Background
This experiment focuses on developing a dairy-free ice cream base using soybeans. The aim is to utilize the Ninja Creami to achieve a texture and flavor profile reminiscent of White Rabbit candy. We are testing the ratios of water, oil, and sugar to mitigate ice crystal formation and achieve a smooth mouthfeel without traditional dairy fats.
Recipe
Ingredients
413g Soaked Soybeans
826g Water
200g Sugar
35g Neutral Oil
40g Syrup
Pinch Salt
Equipment
Ninja Creami
Blender
Instructions
-
Preparation
Blend the soaked soybeans and water to create a soy milk base. -
Mixing
Combine the soy milk with the sugar, salt, neutral oil, and syrup. -
Freezing
Freeze the mixture in a Ninja Creami pint container until solid. -
Processing
Process on the “Ice Cream” setting, then run a “Remix” cycle to ensure smoothness.
Notes and Observations
- The flavor is very delicious, strongly resembling White Rabbit candy. It leans towards being a bit too sweet, though this depends on the context of how it is served.

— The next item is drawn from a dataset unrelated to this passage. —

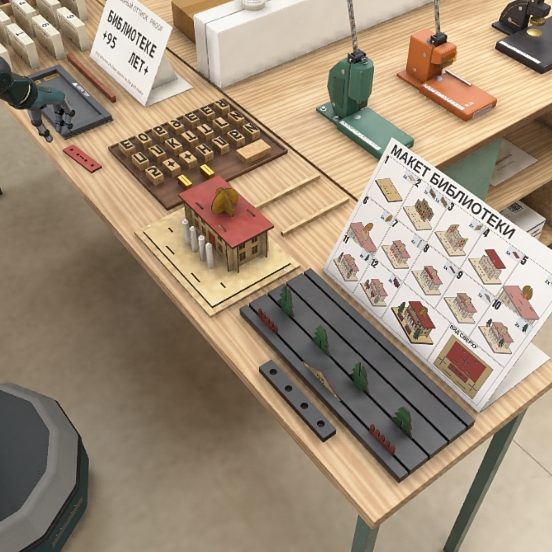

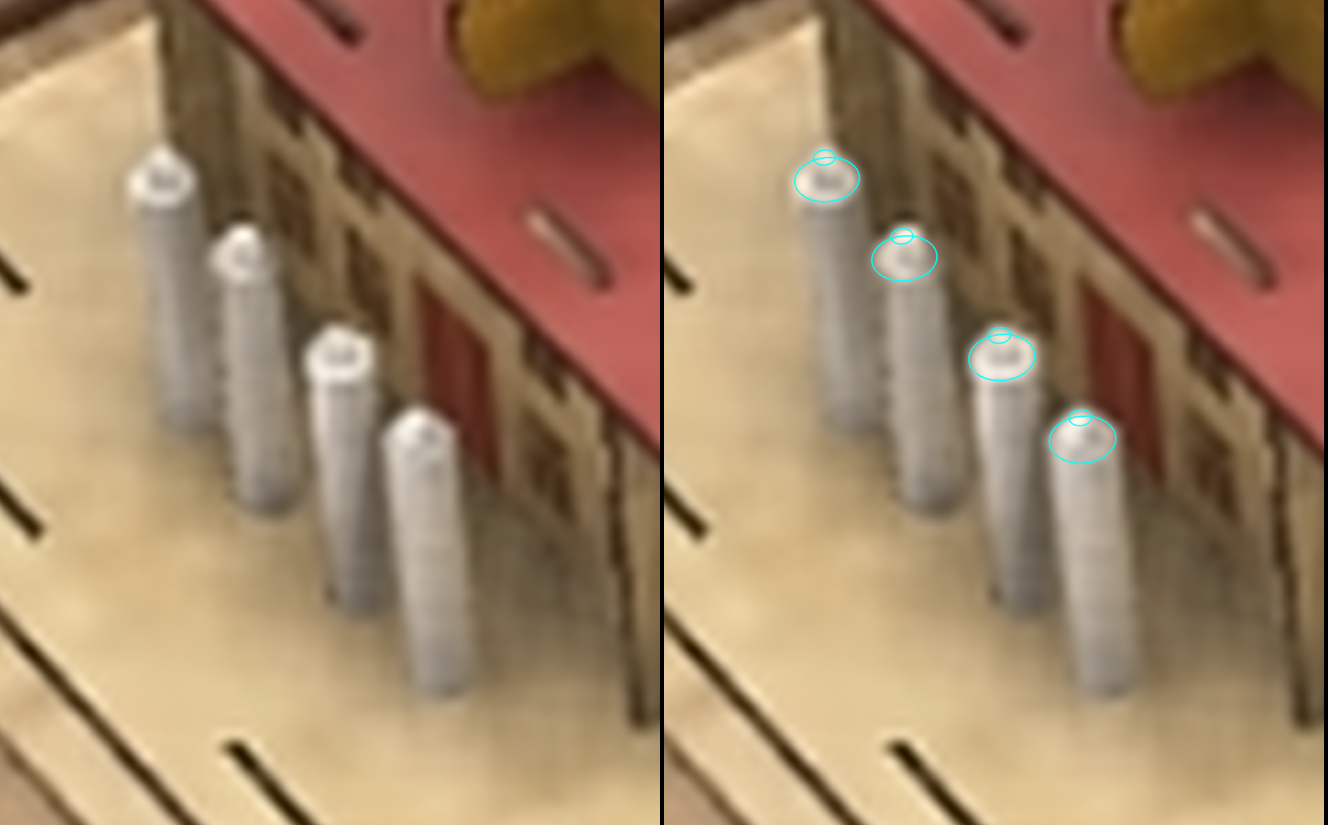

- The texture is currently too icy with noticeable crystallization.
- To address the texture, we could increase the oil content or use higher quality sugars.
- Another potential fix is reducing the water content of the soy milk itself.
- We are considering stabilizing the mixture with irish sea moss to bind water and prevent ice crystal formation.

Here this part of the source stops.